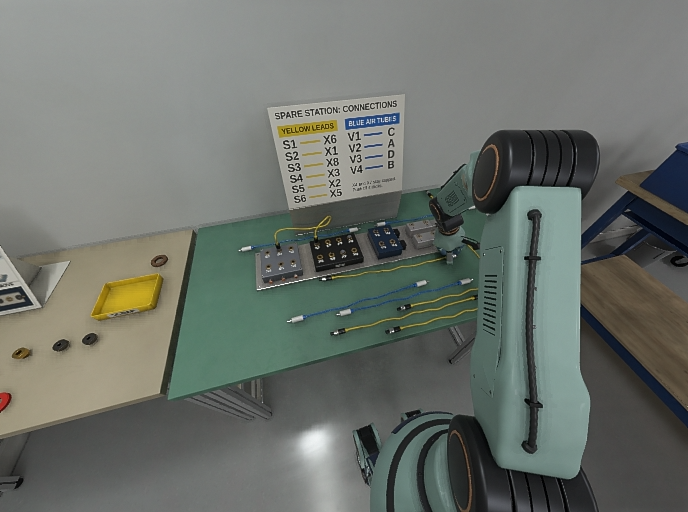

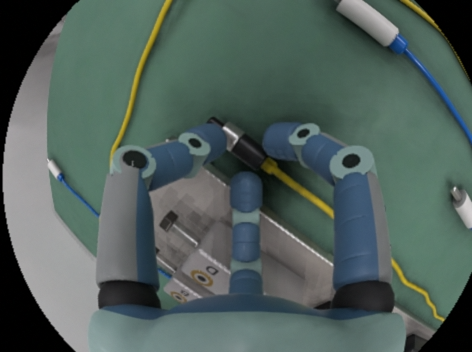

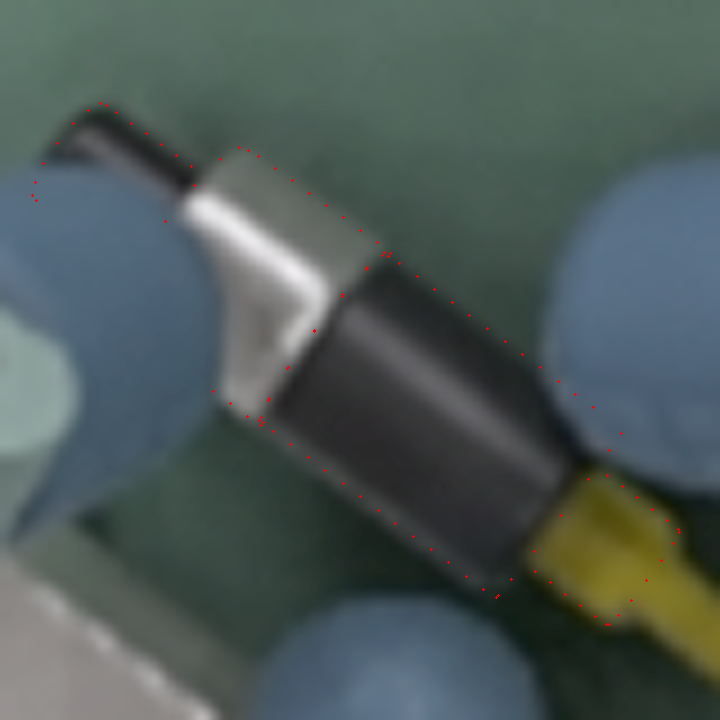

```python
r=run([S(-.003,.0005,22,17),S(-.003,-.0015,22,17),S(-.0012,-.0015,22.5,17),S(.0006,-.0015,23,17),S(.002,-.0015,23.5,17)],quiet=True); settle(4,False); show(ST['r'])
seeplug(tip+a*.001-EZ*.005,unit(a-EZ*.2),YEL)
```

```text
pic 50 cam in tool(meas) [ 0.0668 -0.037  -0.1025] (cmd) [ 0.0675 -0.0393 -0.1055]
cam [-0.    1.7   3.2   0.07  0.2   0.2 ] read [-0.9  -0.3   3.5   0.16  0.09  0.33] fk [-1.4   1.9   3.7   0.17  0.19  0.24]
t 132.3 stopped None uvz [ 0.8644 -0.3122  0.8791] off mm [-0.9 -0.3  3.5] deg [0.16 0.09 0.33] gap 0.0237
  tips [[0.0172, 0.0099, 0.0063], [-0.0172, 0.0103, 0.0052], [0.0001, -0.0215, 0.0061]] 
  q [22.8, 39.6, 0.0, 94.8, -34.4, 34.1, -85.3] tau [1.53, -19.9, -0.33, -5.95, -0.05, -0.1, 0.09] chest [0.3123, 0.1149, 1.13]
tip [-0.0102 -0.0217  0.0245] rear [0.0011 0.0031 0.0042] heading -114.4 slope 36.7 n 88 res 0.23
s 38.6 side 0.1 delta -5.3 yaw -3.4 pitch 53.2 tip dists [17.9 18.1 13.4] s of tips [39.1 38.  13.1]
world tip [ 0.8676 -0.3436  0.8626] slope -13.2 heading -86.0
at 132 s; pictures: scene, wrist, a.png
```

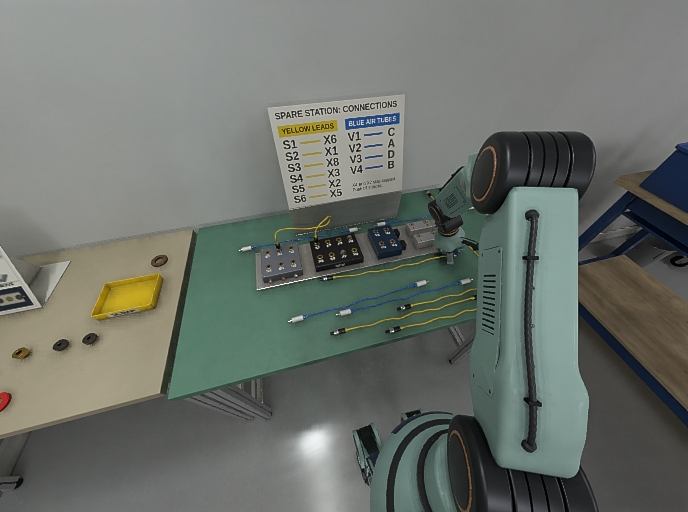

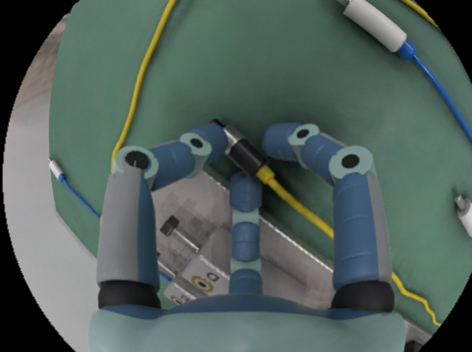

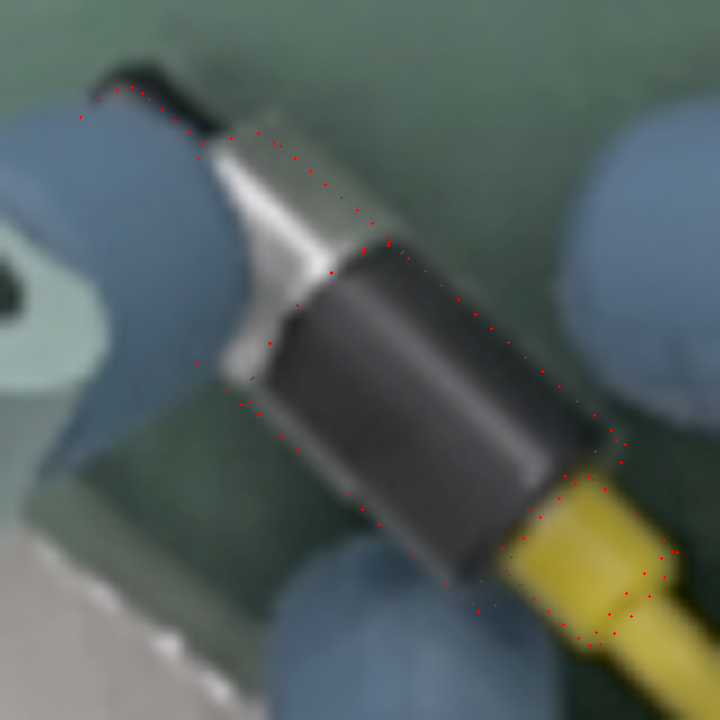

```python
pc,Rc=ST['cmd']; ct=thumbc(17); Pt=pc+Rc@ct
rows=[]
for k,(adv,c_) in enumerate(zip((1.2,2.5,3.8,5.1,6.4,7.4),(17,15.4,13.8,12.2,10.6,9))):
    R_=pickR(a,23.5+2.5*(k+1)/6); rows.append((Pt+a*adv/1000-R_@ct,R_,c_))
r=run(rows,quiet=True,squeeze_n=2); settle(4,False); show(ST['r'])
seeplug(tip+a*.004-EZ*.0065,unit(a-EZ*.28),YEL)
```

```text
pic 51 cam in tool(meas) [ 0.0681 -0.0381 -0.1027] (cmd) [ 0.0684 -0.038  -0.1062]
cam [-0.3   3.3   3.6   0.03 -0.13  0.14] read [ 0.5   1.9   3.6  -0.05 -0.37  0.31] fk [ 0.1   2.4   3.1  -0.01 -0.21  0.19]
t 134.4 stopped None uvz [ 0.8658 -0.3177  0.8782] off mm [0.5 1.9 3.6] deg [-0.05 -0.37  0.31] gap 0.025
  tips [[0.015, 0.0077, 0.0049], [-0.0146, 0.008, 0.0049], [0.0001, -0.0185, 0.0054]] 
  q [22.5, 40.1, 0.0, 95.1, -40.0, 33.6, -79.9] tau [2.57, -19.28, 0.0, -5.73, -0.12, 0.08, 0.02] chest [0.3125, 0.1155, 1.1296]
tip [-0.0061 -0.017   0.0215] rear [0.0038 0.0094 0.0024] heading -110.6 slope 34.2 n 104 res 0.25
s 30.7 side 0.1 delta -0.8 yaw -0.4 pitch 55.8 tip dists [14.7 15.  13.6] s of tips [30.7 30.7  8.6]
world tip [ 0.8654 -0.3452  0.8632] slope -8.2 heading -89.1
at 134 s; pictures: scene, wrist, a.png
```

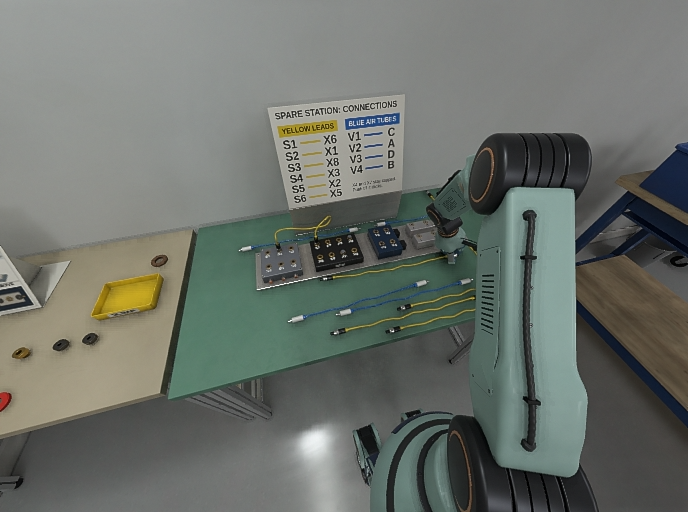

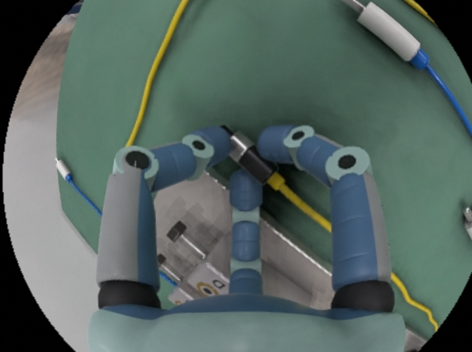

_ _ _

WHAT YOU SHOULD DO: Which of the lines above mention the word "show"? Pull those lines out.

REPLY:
r=run([S(-.003,.0005,22,17),S(-.003,-.0015,22,17),S(-.0012,-.0015,22.5,17),S(.0006,-.0015,23,17),S(.002,-.0015,23.5,17)],quiet=True); settle(4,False); show(ST['r'])
r=run(rows,quiet=True,squeeze_n=2); settle(4,False); show(ST['r'])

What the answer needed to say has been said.